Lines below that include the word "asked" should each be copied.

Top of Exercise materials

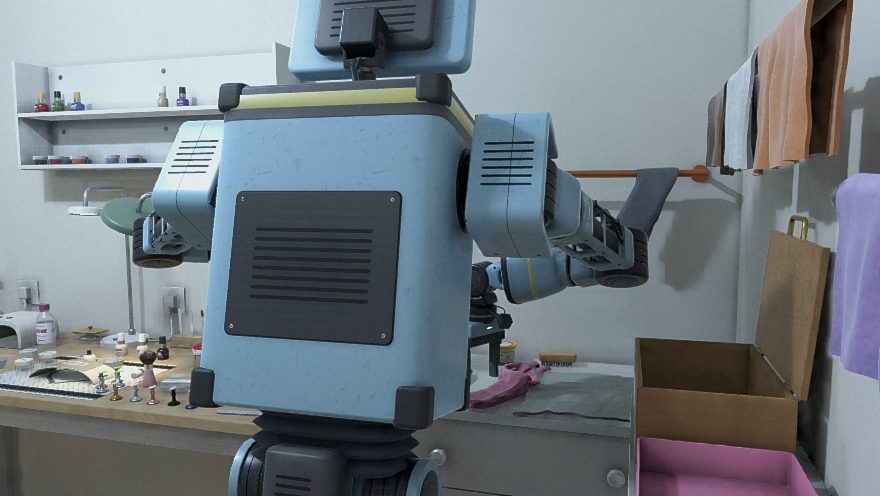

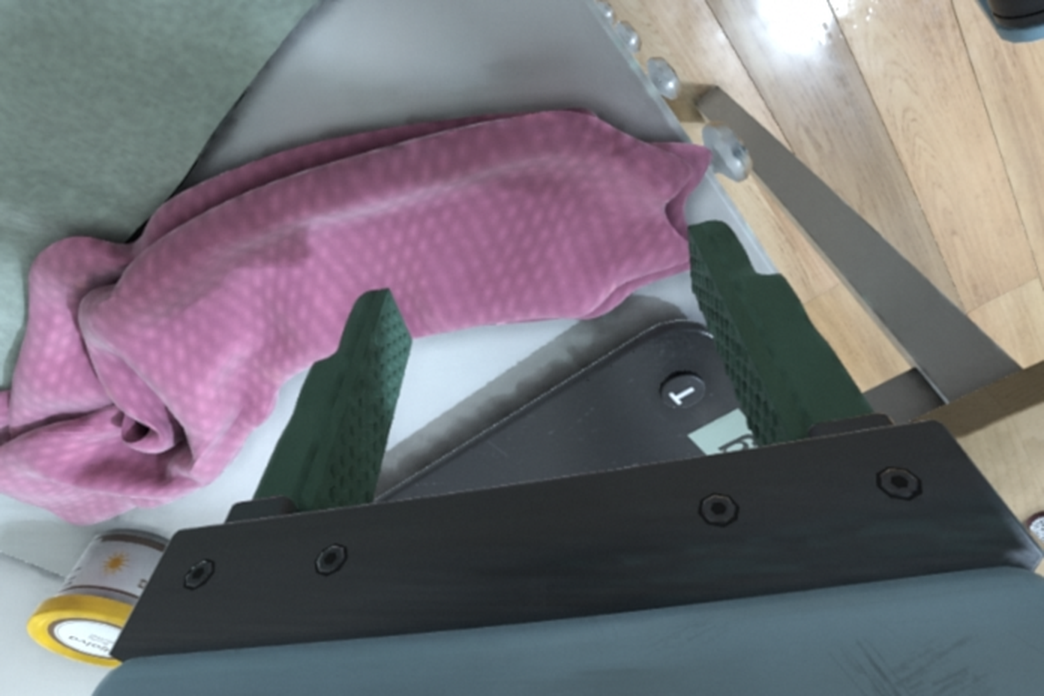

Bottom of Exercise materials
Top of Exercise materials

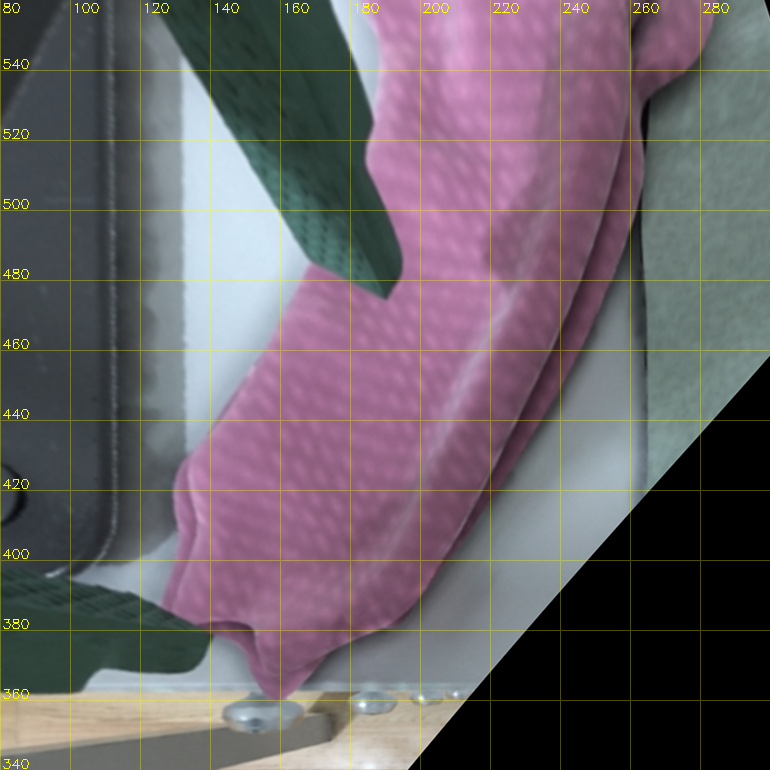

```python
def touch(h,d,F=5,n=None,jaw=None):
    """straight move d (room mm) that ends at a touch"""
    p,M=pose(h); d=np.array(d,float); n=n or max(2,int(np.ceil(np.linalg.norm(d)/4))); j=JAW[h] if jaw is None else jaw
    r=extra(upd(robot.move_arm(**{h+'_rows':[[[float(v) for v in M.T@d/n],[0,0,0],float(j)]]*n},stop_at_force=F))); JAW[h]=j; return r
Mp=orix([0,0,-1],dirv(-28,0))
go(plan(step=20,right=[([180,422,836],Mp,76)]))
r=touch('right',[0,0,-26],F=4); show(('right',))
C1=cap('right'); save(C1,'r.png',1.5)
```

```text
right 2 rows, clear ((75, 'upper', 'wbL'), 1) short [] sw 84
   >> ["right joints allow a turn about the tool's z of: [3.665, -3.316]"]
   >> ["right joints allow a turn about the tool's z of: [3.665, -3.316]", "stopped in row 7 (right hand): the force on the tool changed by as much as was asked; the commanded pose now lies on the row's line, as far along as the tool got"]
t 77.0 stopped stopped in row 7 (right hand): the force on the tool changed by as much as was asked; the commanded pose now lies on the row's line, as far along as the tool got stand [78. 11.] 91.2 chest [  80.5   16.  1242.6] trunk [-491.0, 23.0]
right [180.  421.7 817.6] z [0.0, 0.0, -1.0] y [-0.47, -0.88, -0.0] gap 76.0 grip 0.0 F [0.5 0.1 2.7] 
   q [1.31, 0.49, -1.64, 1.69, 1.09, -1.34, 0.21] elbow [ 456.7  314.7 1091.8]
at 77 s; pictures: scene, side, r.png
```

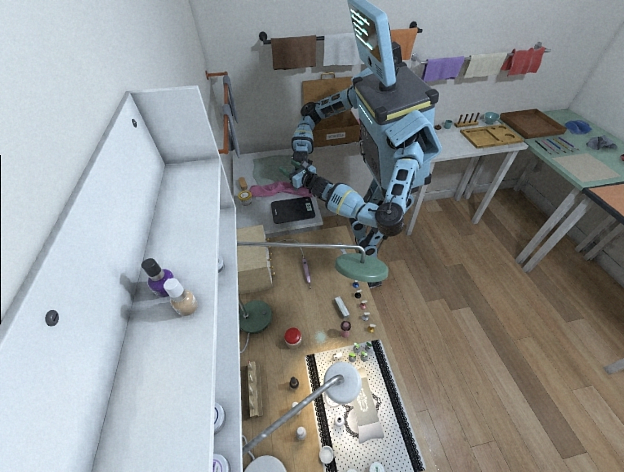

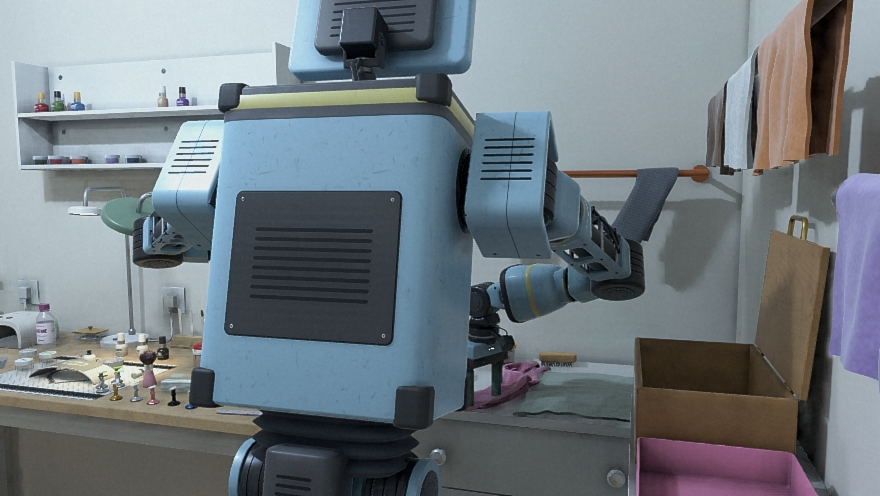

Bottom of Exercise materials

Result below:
   >> ["right joints allow a turn about the tool's z of: [3.665, -3.316]", "stopped in row 7 (right hand): the force on the tool changed by as much as was asked; the commanded pose now lies on the row's line, as far along as the tool got"]
t 77.0 stopped stopped in row 7 (right hand): the force on the tool changed by as much as was asked; the commanded pose now lies on the row's line, as far along as the tool got stand [78. 11.] 91.2 chest [  80.5   16.  1242.6] trunk [-491.0, 23.0]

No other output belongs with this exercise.